Hace poco escribió sobre la Constituyente del 91. Dijo que nadie había contado los votos por la séptima papeleta en contraste quizás con los cuatro millones y pico de firmas para el referendo reeleccionista. Y agregó que César Gaviria había dicho que la decisión de 24 magistrados no podía estar por encima del querer de la mayoría, frase que, honradamente, no recuerdo haber oído. También recordó que él, como Procurador, sí había sido capaz de decirle a la Corte que el procedimiento empleado era ilegítimo. En fin, un cuadro dirigido a desconceptuar el proceso de 1991. De paso, pareciera que terminó defendiendo, seguramente sin proponérselo, el proceso actual de referendo. Digo que sin proponérselo, porque no se entendería que fuera esta una actitud deliberada de quien fungió, hasta hace poco, como precandidato del principal partido de oposición.
Pero el problema de este collage memorioso es que, por mirar detalles ciertamente llamativos, olvida el gran cuadro, la valoración histórica real de lo que significó la Constituyente.
Que nadie haya contabilizado los votos por la séptima papeleta es verdad. Pero una verdad irrelevante si se considera que el juicio histórico fallado en su momento por una opinión consensuada de los colombianos, se concentró en la necesidad de proceder a modernizar nuestras instituciones. Que la Constitución cambió la faz de Colombia es algo que nadie niega. El problema no es de contabilidad. El asunto versa sobre esto: que aún con sus defectos, la Constitución contribuyó a la modernización del país, abrió las puertas de la política, vigorizó la provincia, creó mecanismos serios para combatir una inflación que a la sazón superaba del 30%, mejoró los servicios públicos, abrió la puerta a las etnias, sepultó la discriminación religiosa, alejó la tenebrosa descalificación social fundada en la identidad sexual, vigorizó los derechos, creó la tutela, protegió a la mujer obligada a obrar como un simple útero reproductor. En fin…
Y un elemento adicional sobre el cual vale la pena también hacer memoria: no hubo una sola traza de personalismo en la tarea constituyente de 1991.
A Gaviria se le propuso, por conducto mío, que aceptara una prórroga de su período: se negó de manera tajante. Otros le sugirieron que aprovechara su inmensa popularidad para dejar entreabierta, o incluso abrir del todo, la puerta de la reelección. También conmigo vino el mensaje de vuelta: “Hagan de la reelección lo que quieran, no es asunto mío. El único triunfo que deseo es que la nueva Constitución salga adelante”.

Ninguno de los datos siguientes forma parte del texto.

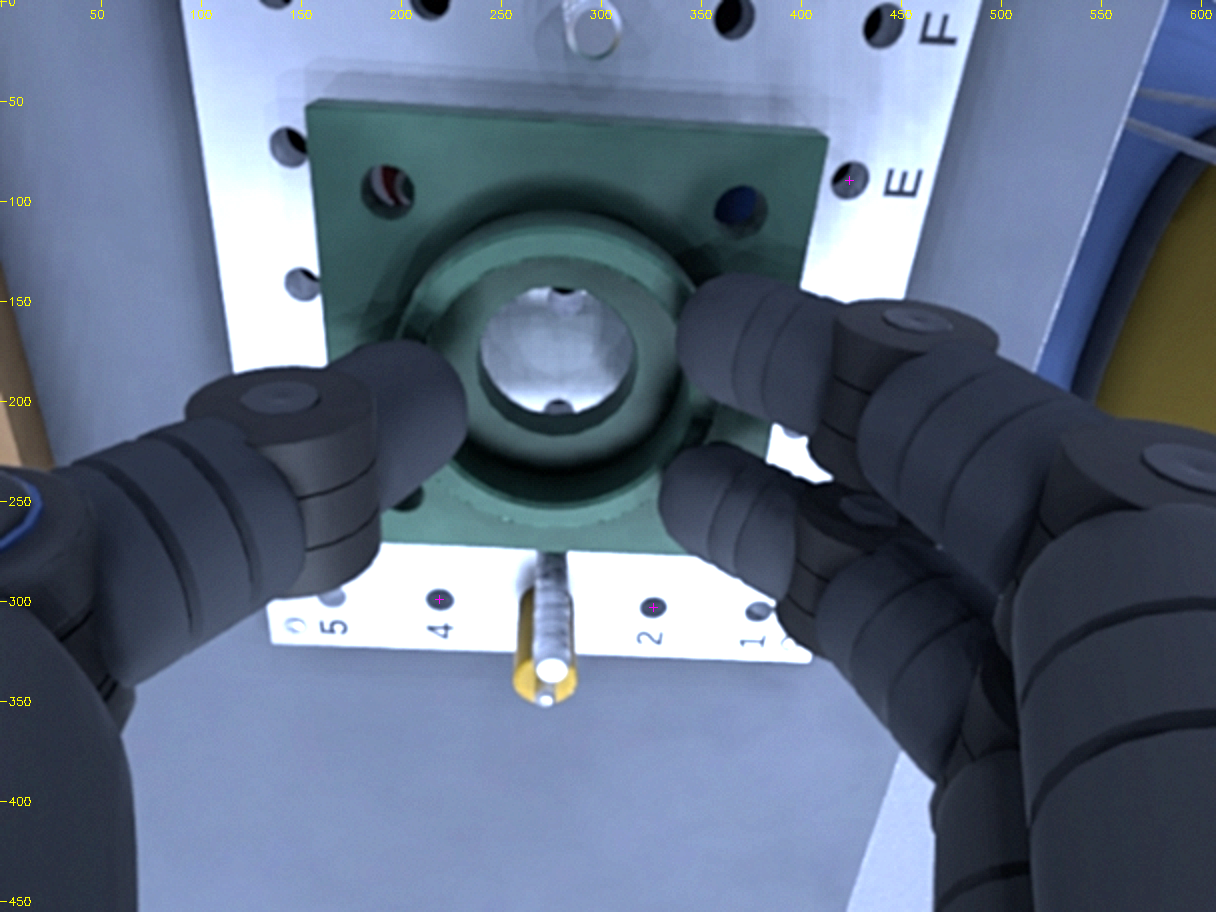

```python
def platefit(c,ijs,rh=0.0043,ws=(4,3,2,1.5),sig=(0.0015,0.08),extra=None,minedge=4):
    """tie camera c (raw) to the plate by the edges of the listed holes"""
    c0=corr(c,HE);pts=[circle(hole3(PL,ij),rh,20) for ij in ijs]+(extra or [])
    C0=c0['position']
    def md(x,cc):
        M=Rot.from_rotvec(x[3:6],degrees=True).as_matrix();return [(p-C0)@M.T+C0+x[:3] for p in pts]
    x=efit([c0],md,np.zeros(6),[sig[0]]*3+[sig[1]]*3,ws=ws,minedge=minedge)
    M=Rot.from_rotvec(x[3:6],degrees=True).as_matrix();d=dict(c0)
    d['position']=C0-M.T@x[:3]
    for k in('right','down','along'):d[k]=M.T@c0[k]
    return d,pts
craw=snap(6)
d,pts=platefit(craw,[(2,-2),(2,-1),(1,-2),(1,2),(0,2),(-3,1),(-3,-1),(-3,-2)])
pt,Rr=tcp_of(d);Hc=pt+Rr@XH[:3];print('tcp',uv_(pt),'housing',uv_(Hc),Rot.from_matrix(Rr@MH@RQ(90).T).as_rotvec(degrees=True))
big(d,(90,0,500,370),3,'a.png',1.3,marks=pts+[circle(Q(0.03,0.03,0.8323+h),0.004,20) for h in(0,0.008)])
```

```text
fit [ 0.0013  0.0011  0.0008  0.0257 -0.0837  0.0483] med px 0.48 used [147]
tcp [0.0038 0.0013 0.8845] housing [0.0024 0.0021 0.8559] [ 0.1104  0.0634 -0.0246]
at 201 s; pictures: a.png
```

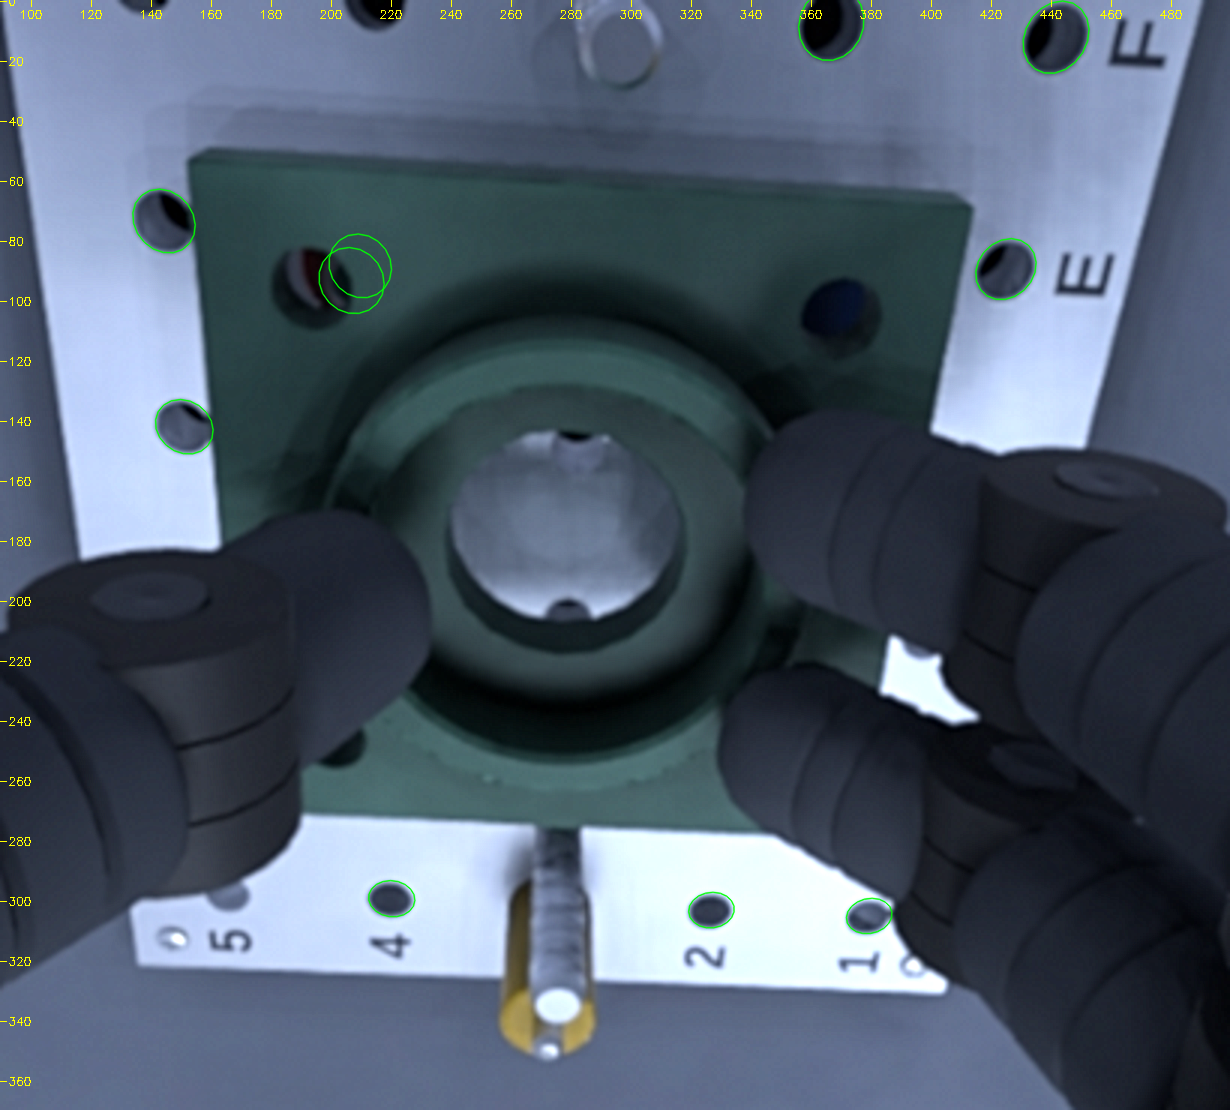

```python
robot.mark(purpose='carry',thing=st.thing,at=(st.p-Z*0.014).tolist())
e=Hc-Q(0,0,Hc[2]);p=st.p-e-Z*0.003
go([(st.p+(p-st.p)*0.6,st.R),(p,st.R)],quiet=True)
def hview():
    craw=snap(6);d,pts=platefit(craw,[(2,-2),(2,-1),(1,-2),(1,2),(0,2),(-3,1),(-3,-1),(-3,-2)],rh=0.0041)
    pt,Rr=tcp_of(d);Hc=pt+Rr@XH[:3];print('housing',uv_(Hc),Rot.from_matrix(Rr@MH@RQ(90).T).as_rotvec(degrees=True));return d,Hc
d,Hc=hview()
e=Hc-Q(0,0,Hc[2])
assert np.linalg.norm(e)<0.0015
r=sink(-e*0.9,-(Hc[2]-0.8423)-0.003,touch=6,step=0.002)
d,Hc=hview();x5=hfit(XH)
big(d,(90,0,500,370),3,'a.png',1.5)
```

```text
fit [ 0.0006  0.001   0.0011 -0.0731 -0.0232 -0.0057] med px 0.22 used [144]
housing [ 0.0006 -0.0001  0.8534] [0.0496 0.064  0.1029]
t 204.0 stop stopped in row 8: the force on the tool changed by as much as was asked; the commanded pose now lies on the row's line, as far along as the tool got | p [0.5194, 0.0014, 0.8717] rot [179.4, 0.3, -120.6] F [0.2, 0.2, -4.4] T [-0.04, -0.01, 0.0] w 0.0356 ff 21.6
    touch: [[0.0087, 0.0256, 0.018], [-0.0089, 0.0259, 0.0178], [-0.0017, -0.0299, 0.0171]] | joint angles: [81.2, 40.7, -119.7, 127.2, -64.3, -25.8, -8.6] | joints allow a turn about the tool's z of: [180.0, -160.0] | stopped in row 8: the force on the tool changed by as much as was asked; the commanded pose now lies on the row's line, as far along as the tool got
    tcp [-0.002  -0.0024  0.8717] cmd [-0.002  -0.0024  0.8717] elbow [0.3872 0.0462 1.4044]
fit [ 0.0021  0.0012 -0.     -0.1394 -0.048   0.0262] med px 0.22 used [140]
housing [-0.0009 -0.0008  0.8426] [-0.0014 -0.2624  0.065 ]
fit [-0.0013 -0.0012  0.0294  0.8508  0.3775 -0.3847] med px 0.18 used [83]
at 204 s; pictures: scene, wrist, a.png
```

Por otro lado: los constituyentes del M-19 y de Salvación Nacional eliminaron toda aspiración electoral en cabeza propia y aceptaron su propia inhabilidad, con el fin de lograr los pactos políticos que abrieron la puerta de la nueva Carta.
¿Tiene defectos la Constitución? Sin duda. Hay que trabajar sobre ellos. Pero si de mirar atrás se trata, no vale la pena enturbiar ahora un episodio que es parte trascendental de la historia de Colombia.